Riley called Johnson “the greatest player of all time” and described Cleveland Cavaliers superstar LeBron James as “the closest thing to Earvin we’ve ever seen because of his size, his speed, his acceleration, his vision — everything he can do. He just has more pressure on him to score all the time.” Oh, and Magic would beat LeBron in a game of 1-on-1, “because he would never call a foul”:

I’m not sure how never calling fouls helps Magic beat LeBron, especially since LeBron is the superior shooter and defender, but I think Riley was getting at a perceived lack of toughness in today’s game. Or maybe it was a shot at James constantly complaining about calls. Either way, get off his lawn.

Seriously, though, if anyone would be able to compare the two players, it would be Riley, who coached Magic either as an assistant or head coach in L.A. for 11 years, two decades before recruiting LeBron to Miami and serving as president of basketball operations during the Heat’s four-year reign in the East.

Riley won five titles with Magic (four as a head coach) and two with LeBron, and Magic never spurned Riley the way LeBron did in returning to the Cavaliers, so maybe there’s a bit of bias about that 1-on-1 matchup. Regardless, there’s most definitely bias in Riley and Magic’s thoughts on the 2017 Warriors.

The addition of Kevin Durant to a team that won 73 games in the 2015-16 regular season, combined with Golden State’s 14-0 run through these playoffs, including a dominance of the defending champs two games into the Finals, has many comparing the Warriors to the greatest teams of all time — a list that most often includes the 1996 Chicago Bulls, the 1986 Boston Celtics and, yes, the 1987 Lakers.

Unfortunately, the ’86 Lakers never reached the Finals to challenge Boston, and the ’87 Celtics weren’t at full strength to compete with L.A. in the Finals, so we don’t even really know which team was even the best of that decade. Still, despite the death of Len Bias and injuries to Kevin McHale, Robert Parish, Bill Walton and Danny Ainge during the 1987 playoffs, that Celtics team still took the Lakers to six games, so it’s hard to imagine those Lakers sweeping these Warriors. Unless, of course, you’re willing to make the argument that the hobbled 1987 Celtics were vastly superior to the 2017 Warriors.

In terms of statistical achievements, the 1987 Lakers won 65 games and finished the playoffs with a 15-3 record; the 2017 Warriors won 67 games and enter Wednesday’s Game 3 with a 14-0 playoff record. Both teams scored 115.6 points per 100 possessions during the regular season, while the 2017 Warriors allowed 2.5 fewer points per 100 defensively. Both teams were the best shooting units in the league.

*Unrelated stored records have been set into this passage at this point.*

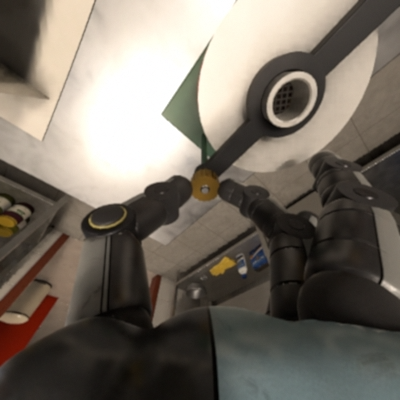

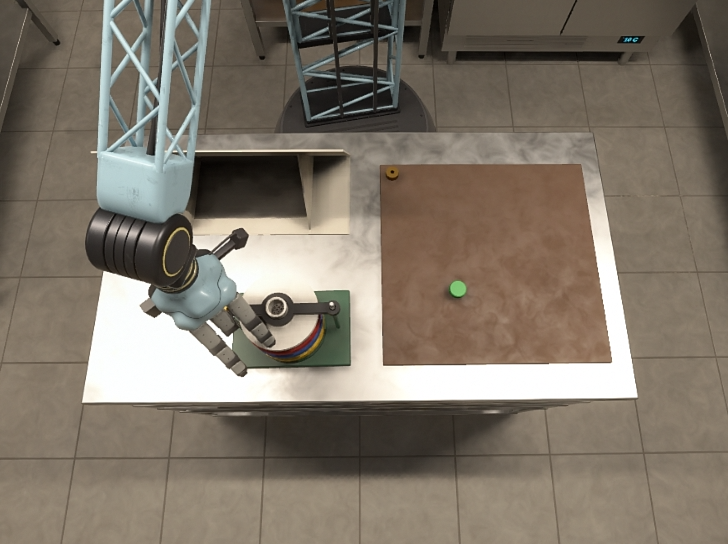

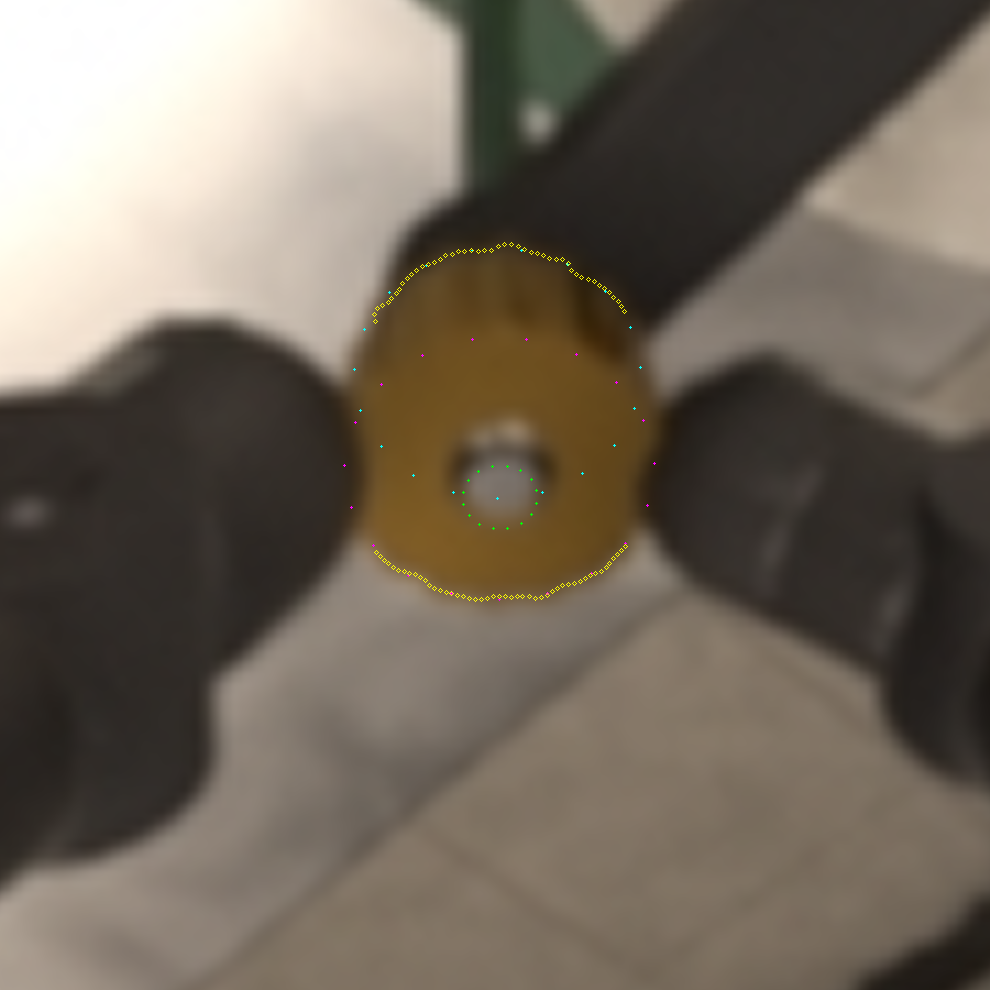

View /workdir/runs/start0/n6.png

As for the matchup issues, it’s true the Warriors have no answer for Kareem, who was 40 years old at that point. The Lakers would own a height advantage at every position, but there’s one small thing Magic might be forgetting. The 2017 Warriors, who averaged a dozen made 3-pointers per game, would bomb on the 1987 Lakers, who averaged two. As Warriors guard Klay Thompson’s father — Showtime Lakers forward Mychal Thompson — said last year, before Golden State added Kevin freakin’ Durant:

“Two things make me think they would beat us. Their defense — their team defense — is as good as ours was. They really play great team defense. And number two: 3-point shooting. We shot eight a game, they shoot eight a quarter. If we played them, they would outscore us 50-16 in 3s. So do the math from there.”

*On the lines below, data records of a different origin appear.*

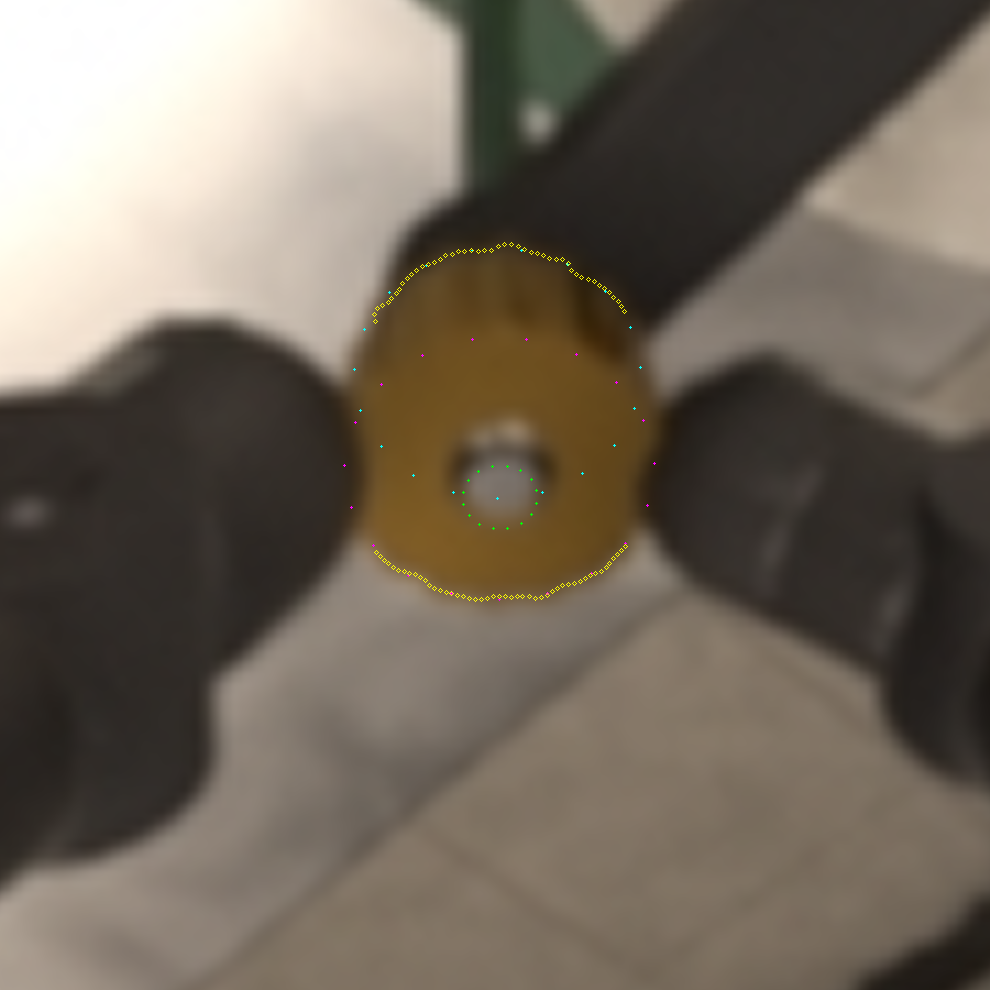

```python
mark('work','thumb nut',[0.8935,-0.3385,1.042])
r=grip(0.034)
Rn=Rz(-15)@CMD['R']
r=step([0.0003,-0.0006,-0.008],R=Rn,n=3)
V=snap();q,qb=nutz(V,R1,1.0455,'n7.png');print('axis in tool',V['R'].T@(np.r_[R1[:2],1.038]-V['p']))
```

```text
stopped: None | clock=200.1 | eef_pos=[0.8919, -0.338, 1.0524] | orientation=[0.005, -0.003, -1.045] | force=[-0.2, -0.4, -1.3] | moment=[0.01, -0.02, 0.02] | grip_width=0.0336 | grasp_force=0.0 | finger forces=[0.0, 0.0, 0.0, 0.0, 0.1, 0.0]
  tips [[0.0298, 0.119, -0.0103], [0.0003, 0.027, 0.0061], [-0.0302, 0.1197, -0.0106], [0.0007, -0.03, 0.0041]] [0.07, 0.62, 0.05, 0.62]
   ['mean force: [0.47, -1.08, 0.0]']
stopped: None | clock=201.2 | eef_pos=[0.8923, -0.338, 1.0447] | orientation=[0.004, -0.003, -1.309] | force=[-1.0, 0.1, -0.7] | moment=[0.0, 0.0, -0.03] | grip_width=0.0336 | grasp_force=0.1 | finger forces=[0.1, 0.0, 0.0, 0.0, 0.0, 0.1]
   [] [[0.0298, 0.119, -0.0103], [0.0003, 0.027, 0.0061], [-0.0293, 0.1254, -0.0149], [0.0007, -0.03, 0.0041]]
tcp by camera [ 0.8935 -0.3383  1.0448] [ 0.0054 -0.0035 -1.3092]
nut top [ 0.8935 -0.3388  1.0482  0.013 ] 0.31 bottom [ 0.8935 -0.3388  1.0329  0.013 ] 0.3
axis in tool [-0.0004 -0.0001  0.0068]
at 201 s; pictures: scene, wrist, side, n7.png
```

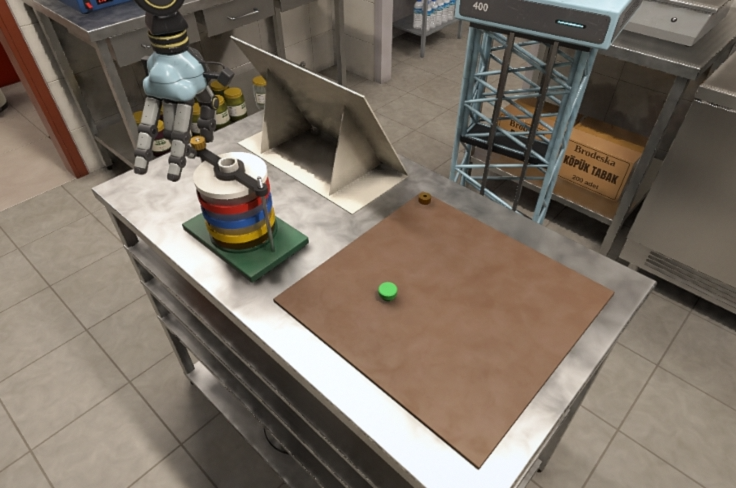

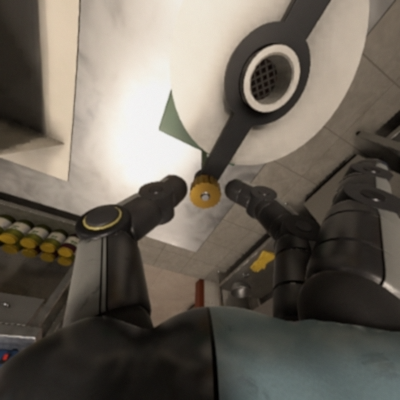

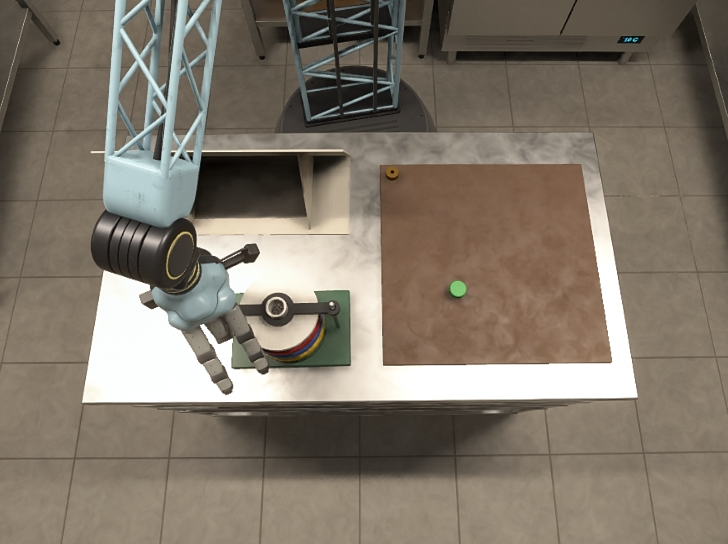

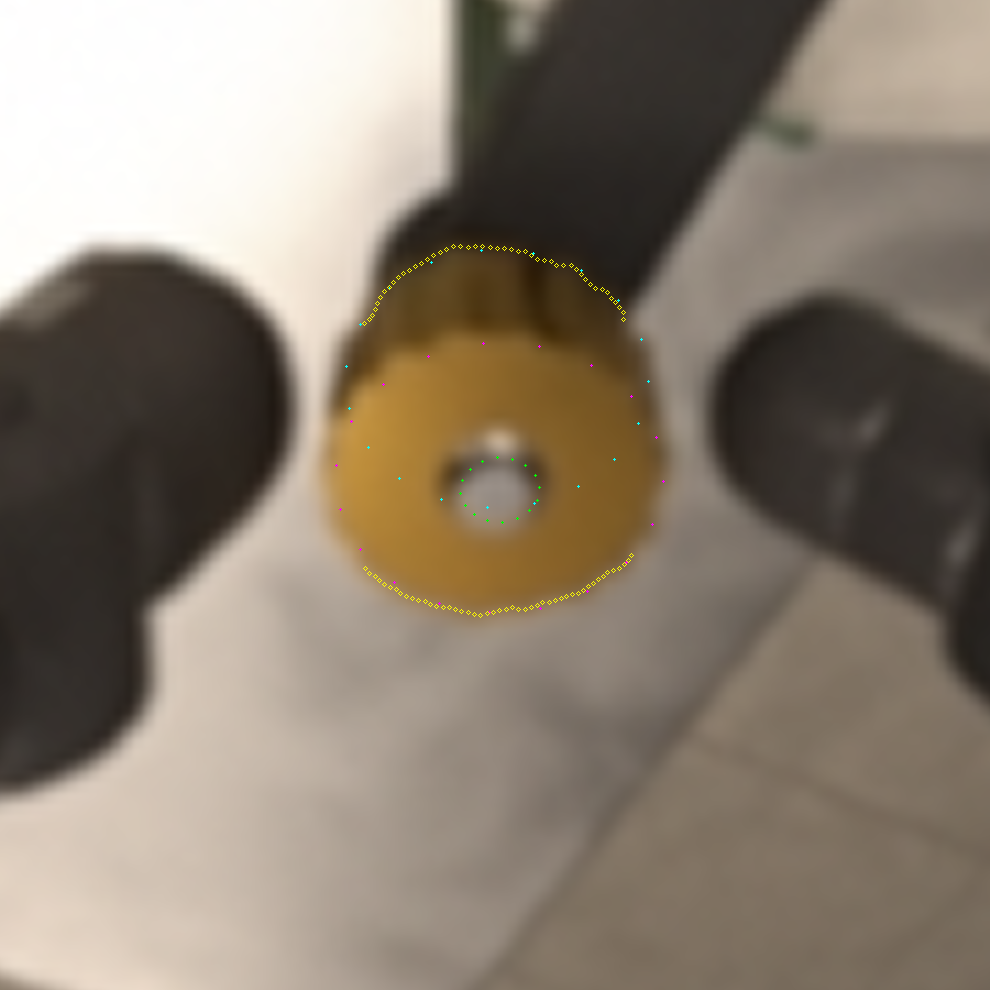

And that’s the difficulty with comparing great teams across eras. If we were to somehow drop the ’87 Lakers into the current season, Byron Scott and Michael Cooper, who shot a combined 40.5 percent from 3-point range three decades ago, might be attempting three or four times as many 3s today.

Those Lakers were stacked with talent eight or nine deep, maybe even more so than the Warriors now, but it’s impossible to tell how they’d fare against each other. The only thing we should know for sure is that the Showtime Lakers, who never won a Finals in fewer than six games, would not sweep these Warriors. Heck, those Lakers didn’t even sweep the 1987 Warriors during the regular season or the Western Conference semifinals. And my money is on LeBron beating Magic in a game of 1-on-1, too.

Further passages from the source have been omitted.